ITENOS und Stiftung Hensoltshöhe analysierten zunächst den Bestand vor Ort. Man erkannte schnell, dass es unverhältnismäßig viel Aufwand wäre, alle Türen mit Strom zu versorgen, auch an den Brandschutztüren wollte man baulich keine Änderungen vornehmen. Also ersann man gemeinsam ein abgestuftes Konzept aus Online- und Offline-Lesern: Etwa ein Dutzend Außentüren des Mutterhauses wurden mit Online-Lesern versehen. Das bedeutet, dass bei jedem Zutritt die Tür auf dem zentralen Server abfragt, ob der Dongle zutrittsberechtigt ist. Änderungen an den Zutrittsberechtigungen sind hier binnen Sekunden wirksam, außerdem werden alle Zutritte dokumentiert.

Ein großer Vorteil der Lösung ist, dass die Online-Leser an diesen Türen den Dongle nicht nur lesen, sondern auch beschreiben. Sie vergeben bei jedem Kontakt auch die Berechtigungen für die Offline-Türen im Gebäudeinnern. Rudolf Haller: „Das zentrale Programmieren der Dongle kann entfallen, was eine große Erleichterung darstellt“.

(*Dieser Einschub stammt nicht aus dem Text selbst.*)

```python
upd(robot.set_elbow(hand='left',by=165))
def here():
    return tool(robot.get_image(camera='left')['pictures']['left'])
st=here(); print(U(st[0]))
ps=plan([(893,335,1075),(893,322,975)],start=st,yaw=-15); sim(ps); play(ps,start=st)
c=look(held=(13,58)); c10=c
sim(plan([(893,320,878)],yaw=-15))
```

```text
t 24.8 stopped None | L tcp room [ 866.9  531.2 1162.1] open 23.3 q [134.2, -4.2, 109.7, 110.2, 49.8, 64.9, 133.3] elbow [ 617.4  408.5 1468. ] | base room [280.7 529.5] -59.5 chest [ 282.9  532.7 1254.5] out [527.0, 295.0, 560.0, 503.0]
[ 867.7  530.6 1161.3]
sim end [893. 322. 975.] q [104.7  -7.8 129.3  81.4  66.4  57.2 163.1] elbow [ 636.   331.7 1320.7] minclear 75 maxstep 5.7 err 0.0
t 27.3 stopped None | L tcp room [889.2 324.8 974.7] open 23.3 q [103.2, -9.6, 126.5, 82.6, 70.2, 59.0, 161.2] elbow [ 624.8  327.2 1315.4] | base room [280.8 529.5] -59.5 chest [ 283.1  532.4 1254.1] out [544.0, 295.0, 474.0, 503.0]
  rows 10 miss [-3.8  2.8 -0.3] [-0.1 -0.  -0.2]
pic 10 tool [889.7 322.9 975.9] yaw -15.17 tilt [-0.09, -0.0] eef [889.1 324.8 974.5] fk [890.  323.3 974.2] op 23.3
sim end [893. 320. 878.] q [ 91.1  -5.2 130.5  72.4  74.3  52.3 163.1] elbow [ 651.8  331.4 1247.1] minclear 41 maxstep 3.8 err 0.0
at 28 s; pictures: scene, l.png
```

Im Innenbereich kommen Offline-Leser zum Einsatz. Bei den Brandschutztüren hat man dazu einfach die alten Zylinder durch neue elektrische Zylinder ersetzt, der neue größere Knauf ist hier auch eine ergonomische Verbesserung – gerade bei diesen schweren Türen ein klarer Vorteil, sagt Haller. An gewöhnlichen Türen wurde der Türgriff durch ein elektronisches Pendant mit Dongle-Leser ersetzt, die Wände konnten hier unberührt bleiben. Und wo bereits Fluchtwegeterminals installiert waren, konnte man Unterputz-Leser einsetzen, die sich optisch harmonisch in das alte System einfügen. Haller: „Die gesamte Hardware der neuen Lösung ließ sich unauffällig in die bestehende Hardware integrieren.“

Im Diakonissen-Mutterhaus freut man sich über weitere Vorzüge der neuen Lösung: Wenn im alten System eine Batterie in einem Lesegerät leer war, ließ sich eine Tür nicht mehr öffnen. Heute bekommt der Dongle bei jedem Zutritt eine Information über den Ladezustand der Batterie. Ist er kritisch, erfolgt eine automatische Meldung an das System.

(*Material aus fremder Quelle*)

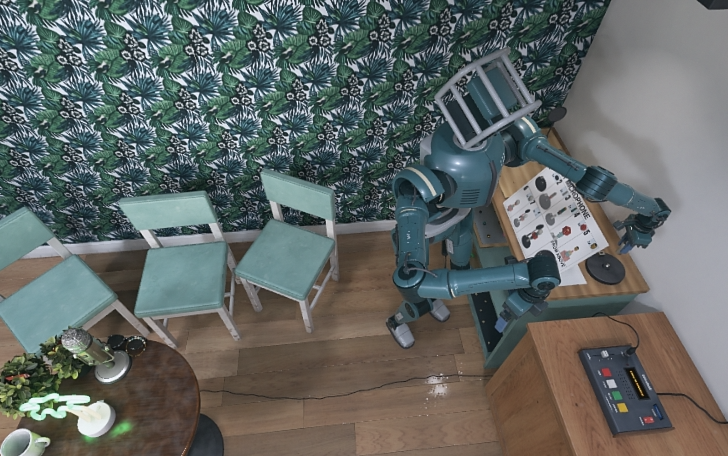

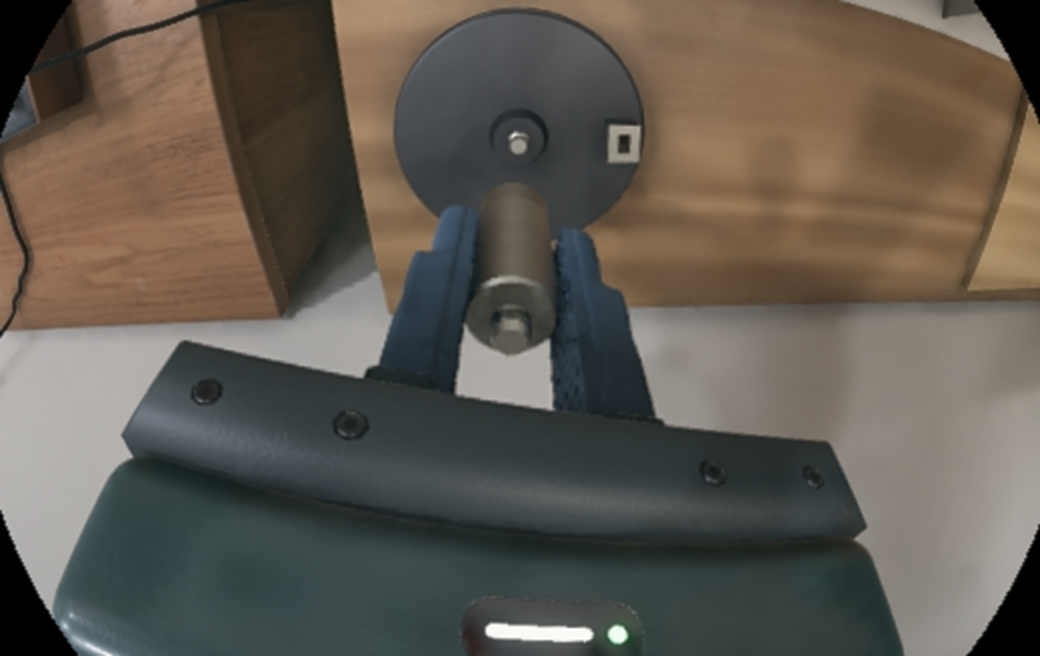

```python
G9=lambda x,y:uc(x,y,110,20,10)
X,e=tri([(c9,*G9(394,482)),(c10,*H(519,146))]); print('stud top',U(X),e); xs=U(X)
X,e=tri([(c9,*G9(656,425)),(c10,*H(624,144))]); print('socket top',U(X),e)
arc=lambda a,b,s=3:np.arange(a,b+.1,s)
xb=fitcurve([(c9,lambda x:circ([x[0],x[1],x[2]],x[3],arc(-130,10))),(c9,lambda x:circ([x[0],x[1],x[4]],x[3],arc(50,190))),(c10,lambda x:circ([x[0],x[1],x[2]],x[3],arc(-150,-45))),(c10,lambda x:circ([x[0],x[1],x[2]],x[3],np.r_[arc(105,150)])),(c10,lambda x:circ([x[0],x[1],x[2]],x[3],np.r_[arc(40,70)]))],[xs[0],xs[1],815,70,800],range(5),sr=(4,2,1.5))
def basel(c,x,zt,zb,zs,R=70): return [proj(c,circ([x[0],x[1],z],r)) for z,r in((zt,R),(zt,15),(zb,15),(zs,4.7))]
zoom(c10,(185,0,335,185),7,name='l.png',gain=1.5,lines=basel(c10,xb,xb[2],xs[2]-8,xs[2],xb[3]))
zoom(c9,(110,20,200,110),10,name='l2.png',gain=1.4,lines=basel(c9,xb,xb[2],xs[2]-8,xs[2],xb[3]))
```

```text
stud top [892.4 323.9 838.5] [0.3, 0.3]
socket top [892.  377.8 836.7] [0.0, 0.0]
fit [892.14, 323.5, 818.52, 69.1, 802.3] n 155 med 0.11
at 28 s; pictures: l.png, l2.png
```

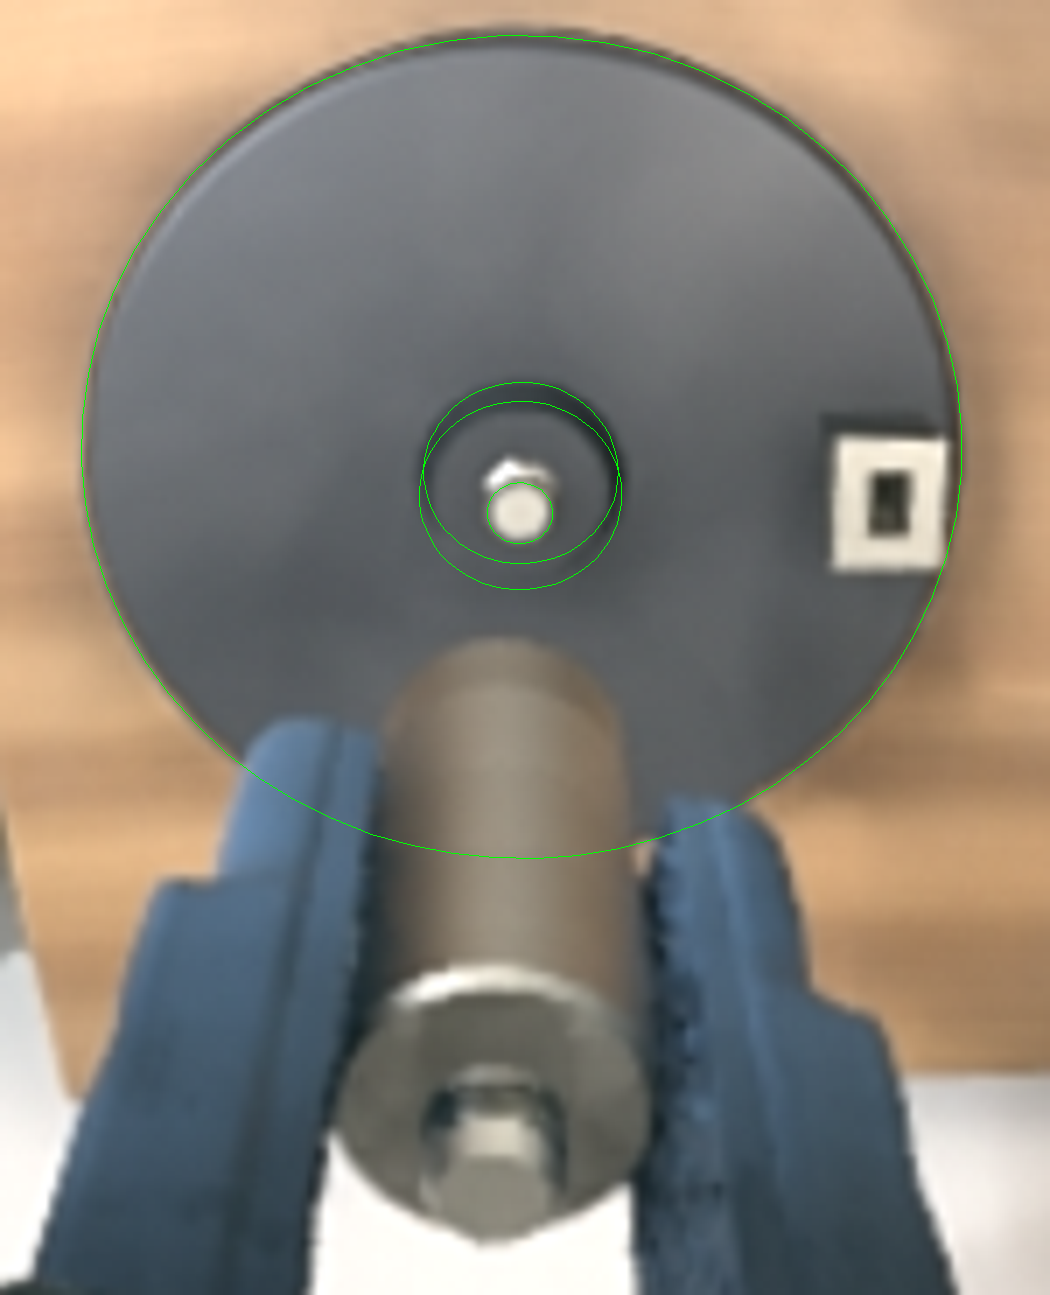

Die Berechtigungen auf einem Dongle verfallen nach einer einstellbaren Zeit. Sollte es also jemandem gelingen, ohne Online-Leser ins Haus zu kommen, stehen ihm die Offline-Türen nur innerhalb dieser Zeit offen. Haller: „Ein Zusatzplus an Sicherheit.“ Und auch, dass die Aufzüge nur jene Stockwerke ansteuern, die auf dem Dongle zugelassen sind, schätzt der Haustechnikleiter sehr. So bleibe etwa im Wohnbereich Privatsphäre gewahrt.

Geht ein Dongle verloren, kann ihn Haller schnell in der „übersichtlichen Software“ sperren. Wird er aber wiedergefunden, kann er ihn wieder entsperren, es muss also nicht jedes Mal ein neuer Dongle gekauft werden.

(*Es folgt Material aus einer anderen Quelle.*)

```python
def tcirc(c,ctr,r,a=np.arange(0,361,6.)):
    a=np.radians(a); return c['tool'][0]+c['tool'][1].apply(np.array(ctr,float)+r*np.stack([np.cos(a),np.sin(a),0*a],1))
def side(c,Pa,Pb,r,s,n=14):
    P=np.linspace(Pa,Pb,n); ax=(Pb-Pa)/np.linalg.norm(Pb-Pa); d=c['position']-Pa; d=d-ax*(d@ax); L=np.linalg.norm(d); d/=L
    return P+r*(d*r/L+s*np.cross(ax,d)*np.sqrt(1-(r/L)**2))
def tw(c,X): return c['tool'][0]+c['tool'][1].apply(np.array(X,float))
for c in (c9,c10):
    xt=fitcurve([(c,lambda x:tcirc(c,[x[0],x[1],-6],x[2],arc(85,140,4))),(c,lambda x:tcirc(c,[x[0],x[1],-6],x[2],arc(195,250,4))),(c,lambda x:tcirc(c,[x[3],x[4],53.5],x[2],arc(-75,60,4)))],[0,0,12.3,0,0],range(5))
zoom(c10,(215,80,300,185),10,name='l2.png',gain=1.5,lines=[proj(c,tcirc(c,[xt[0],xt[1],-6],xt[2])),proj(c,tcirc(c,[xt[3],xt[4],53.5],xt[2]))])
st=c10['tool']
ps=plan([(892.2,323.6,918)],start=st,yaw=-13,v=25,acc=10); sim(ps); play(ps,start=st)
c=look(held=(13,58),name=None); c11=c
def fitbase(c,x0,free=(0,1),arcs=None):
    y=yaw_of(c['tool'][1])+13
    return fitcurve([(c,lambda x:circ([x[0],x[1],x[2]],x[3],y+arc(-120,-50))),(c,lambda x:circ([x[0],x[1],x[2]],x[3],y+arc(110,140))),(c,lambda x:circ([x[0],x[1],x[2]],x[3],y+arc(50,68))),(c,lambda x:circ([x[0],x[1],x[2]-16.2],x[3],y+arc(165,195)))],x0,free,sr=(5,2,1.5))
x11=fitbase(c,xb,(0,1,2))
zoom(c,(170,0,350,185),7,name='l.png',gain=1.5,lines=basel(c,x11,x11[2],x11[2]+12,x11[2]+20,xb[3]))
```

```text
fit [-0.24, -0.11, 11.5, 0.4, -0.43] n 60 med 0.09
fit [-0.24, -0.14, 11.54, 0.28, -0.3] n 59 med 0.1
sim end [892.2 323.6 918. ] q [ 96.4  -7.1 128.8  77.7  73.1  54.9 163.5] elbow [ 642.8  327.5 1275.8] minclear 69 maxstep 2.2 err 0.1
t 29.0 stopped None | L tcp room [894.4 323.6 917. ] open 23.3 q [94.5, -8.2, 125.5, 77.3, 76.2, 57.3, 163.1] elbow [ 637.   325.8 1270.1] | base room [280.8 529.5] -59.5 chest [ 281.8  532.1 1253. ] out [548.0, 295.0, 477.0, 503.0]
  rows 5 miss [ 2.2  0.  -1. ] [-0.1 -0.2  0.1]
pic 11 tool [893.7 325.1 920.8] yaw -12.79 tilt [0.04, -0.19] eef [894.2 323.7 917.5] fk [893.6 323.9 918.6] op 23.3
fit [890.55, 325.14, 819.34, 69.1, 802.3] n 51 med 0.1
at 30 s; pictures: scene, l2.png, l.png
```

Rudolf Haller fühlte sich in dem dreimonatigen Projekt von ITENOS sehr gut betreut. Planung, Konzepterstellung und -umsetzung liefen reibungslos. Und auch nach dem Projektabschluss steht ihm ein dedizierter Ansprechpartner jederzeit für Rückfragen zur Verfügung. Besonders beruhigend findet er es auch, dass sich ITENOS online auf das System zuschalten und ihn bei Bedarf bei der Administration des Systems unterstützen kann.

Zufrieden sind übrigens auch die Nutzer der Lösung. Nach einer umfänglichen Übergangszeit mit zwei unterschiedlichen Zutrittslösungen sind die Schwestern des Mutterhauses heute im Umgang mit dem neuen Online-Offline-System vertraut. Gut möglich, so Rudolf Haller, dass auch weitere Häuser der Stiftung Hensoltshöhe ein Upgrade in Sachen Zutritt bekommen.